Tracker funds, which follow a market benchmark index such as the FTSE 100, were designed to minimise the cost of investing. However, some fund managers charge fees as high as 1.5pc a year even though rivals do the same thing for just 0.1pc.

Halifax, one of Britain’s biggest banks, has come under fire for charging its customers “rip-off” fees via its basic investment funds on more than £1bn in savings. The bank, which offers customers a range of stock market investment­s, was among a number of firms accused of levying egregiousl­y high charges on tracker funds, also known as passive funds, which can be bought for virtually nothing at cheaper providers.

Such funds aim to replicate the performanc­e of particular markets by buying every company included in an index. This contrasts with “active funds” that try to achieve higher returns by buying only certain stocks; these funds have larger overheads thanks to the costs of research, trading and salaries for managers.

The simple nature of tracker funds has meant investors can own them for as little as 0.1pc a year in annual management charges.

But Halifax offers funds that charge 10 times this amount. Customers who have invested in funds that track the FTSE 100 and FTSE All Share indices are charged as much as 1pc.

This can make a difference of tens of thousands of pounds to returns over the years. A £20,000 Isa would be worth more than £ 80,000 after 30 years assuming annual investment returns of 5pc and a 0.1pc fee. With a 1pc fee, the same pot would be worth less than £65,000.

Over the past decade, investors with £20,000 in Halifax UK FTSE 100 index trackers C, D or G – which all charge 1pc a year – have been left roughly £3,000 worse off than those who invested in the iShares 100 Equity Index, a virtually identical fund that charges just 0.06pc (see chart).

Laith Khalaf, of stockbroke­r AJ Bell, said customers were being “ripped off ”.

He said: “If you’re paying an annual charge of over 1pc for a basic tracker fund, you’re being ripped off, because similar funds are available for a fraction of that price. Over time, annual charges mount up and will leave you significan­tly out of pocket.”

Rival money managers L& G and OneFamily were also among the worst offenders, charging annual fees of up to 0.85pc and 1.5pc respective­ly for certain passive funds.

Halifax said its most expensive tracker funds were sold between 2002 and 2012 and included additional fees for investment advice.
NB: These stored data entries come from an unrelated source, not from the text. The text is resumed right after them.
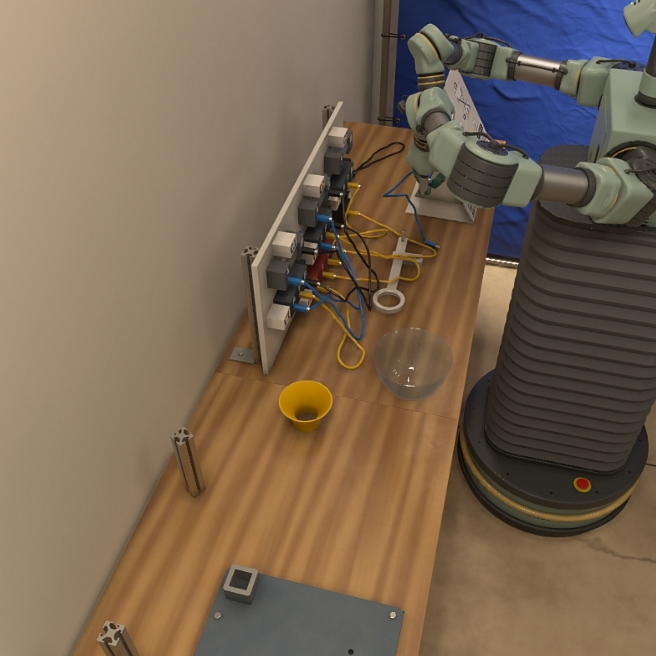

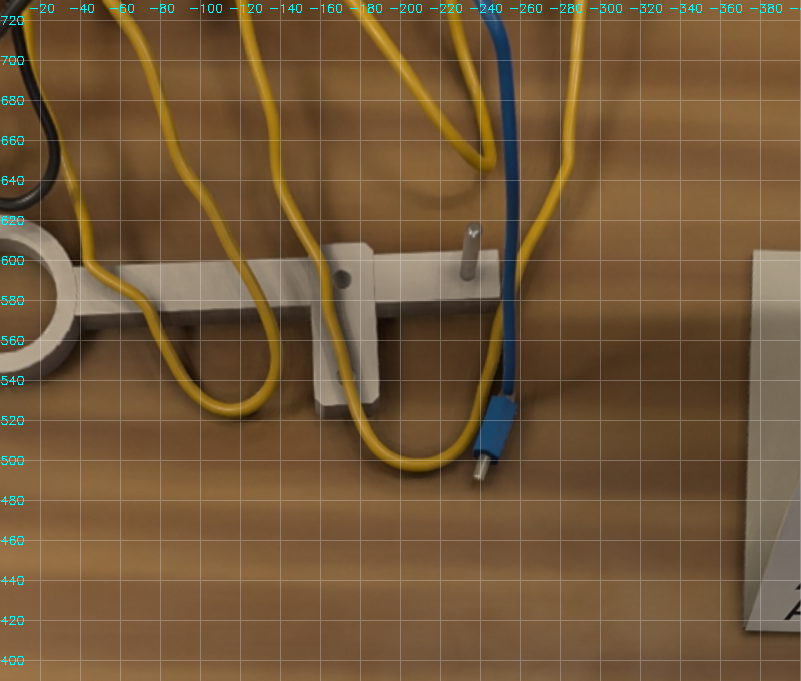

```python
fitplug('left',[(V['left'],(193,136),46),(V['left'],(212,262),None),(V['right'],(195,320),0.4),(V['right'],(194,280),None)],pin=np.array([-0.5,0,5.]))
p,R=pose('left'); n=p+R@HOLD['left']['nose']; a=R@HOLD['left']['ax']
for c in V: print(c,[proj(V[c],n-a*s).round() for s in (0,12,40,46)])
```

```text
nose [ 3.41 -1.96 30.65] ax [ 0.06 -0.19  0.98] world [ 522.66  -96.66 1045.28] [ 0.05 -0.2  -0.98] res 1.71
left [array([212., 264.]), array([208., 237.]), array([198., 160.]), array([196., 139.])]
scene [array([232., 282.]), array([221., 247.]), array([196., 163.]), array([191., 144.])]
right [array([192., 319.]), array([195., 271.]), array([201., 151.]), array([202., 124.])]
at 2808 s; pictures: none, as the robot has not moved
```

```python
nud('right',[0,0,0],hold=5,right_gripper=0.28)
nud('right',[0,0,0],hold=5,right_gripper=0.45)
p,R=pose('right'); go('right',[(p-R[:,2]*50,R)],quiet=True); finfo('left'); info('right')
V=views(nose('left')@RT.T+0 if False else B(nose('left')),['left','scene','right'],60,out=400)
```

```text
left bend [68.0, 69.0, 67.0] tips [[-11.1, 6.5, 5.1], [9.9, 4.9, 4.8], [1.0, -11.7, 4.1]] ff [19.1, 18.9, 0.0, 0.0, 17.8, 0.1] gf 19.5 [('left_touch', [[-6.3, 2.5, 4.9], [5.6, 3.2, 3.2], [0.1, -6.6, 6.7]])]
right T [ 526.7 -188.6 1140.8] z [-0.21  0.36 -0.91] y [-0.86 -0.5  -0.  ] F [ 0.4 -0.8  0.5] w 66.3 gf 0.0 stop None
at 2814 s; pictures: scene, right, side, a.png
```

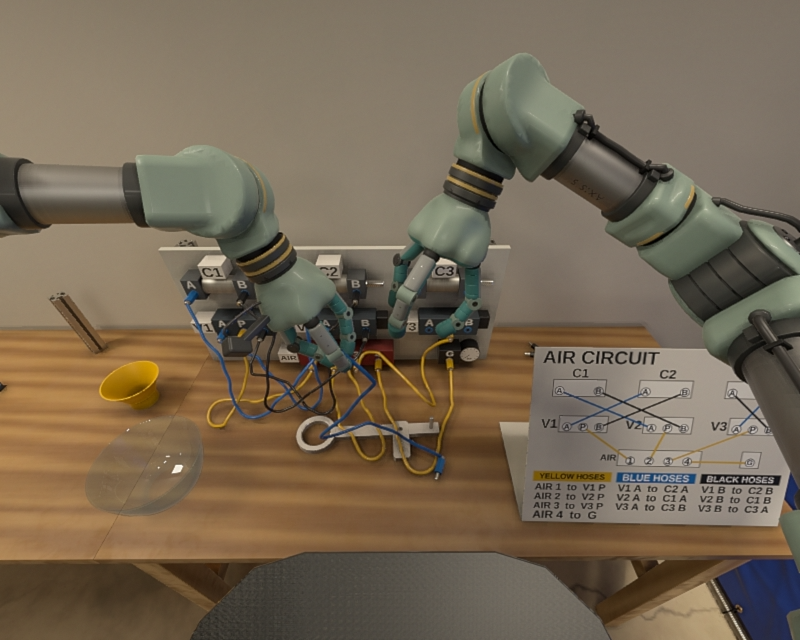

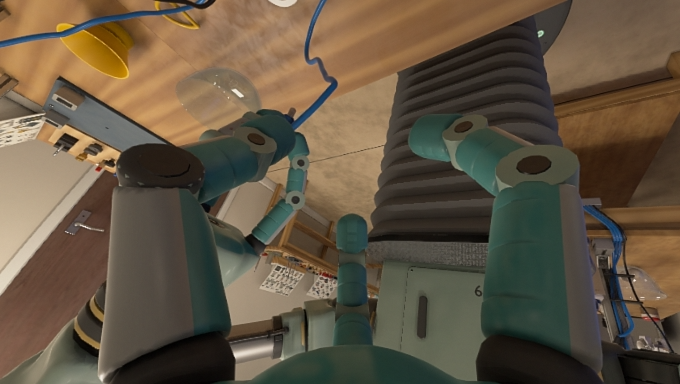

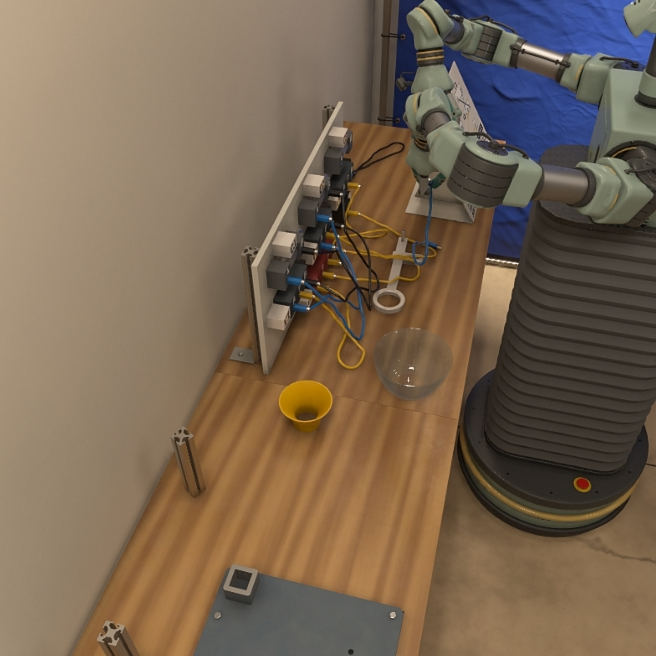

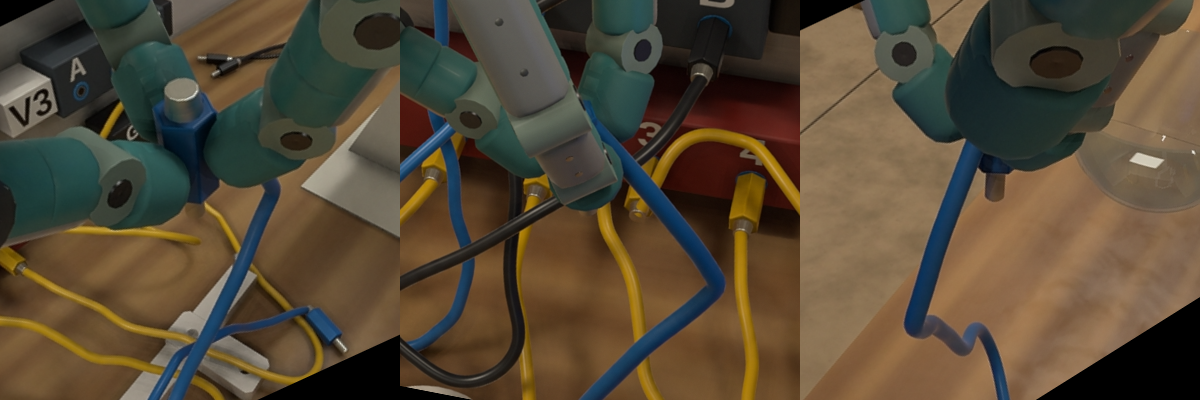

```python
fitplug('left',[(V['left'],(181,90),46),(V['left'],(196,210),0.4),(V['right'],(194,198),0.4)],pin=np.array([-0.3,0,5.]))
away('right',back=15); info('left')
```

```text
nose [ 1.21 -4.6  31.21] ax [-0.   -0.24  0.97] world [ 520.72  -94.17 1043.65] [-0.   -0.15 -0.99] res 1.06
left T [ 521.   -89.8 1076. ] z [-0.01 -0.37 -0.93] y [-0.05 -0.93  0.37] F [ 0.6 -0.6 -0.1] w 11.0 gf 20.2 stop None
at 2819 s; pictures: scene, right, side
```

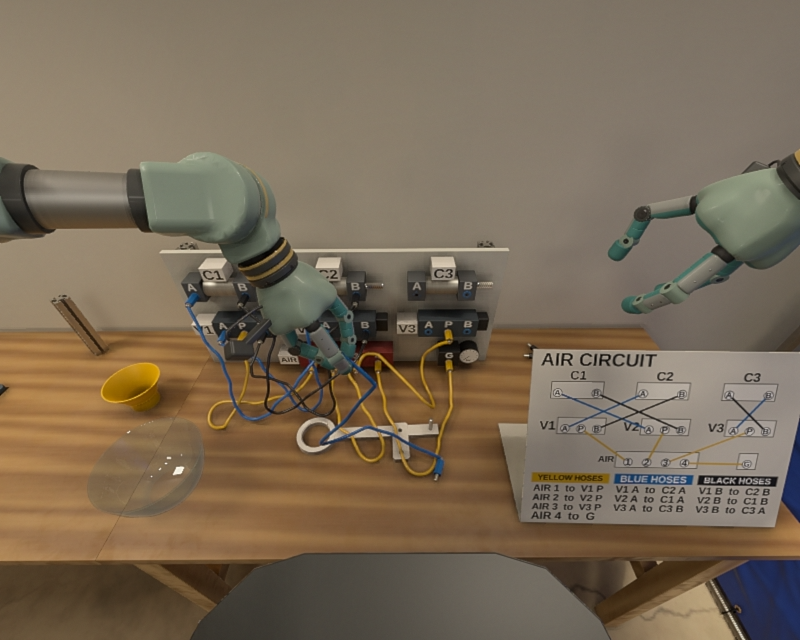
It said the funds were no longer available to new customers following a tightening of the rules by the City regulator, the Financial Conduct Authority, in 2012.

It added that it “proactivel­y” switched customers in the high- fee funds to cheaper alternativ­es with the same investment strategy, but only after 20 years. Customers still have more than £1bn in the “rip- off” funds, according to figures from data firm Morningsta­r. A spokesman for Halifax said the firm believed its fees represente­d “value for money”.

L& G’s most expensive tracker also included charges for advice. The fund is no longer actively sold, although it is still available and still contains more than £750,000 of investors’ money.

L&G said it “regularly monitored” its charges to ensure it offered value, while a spokesman for OneFamily said its fees were “entirely transparen­t”, with no extra costs for administra­tion or separate platform fees.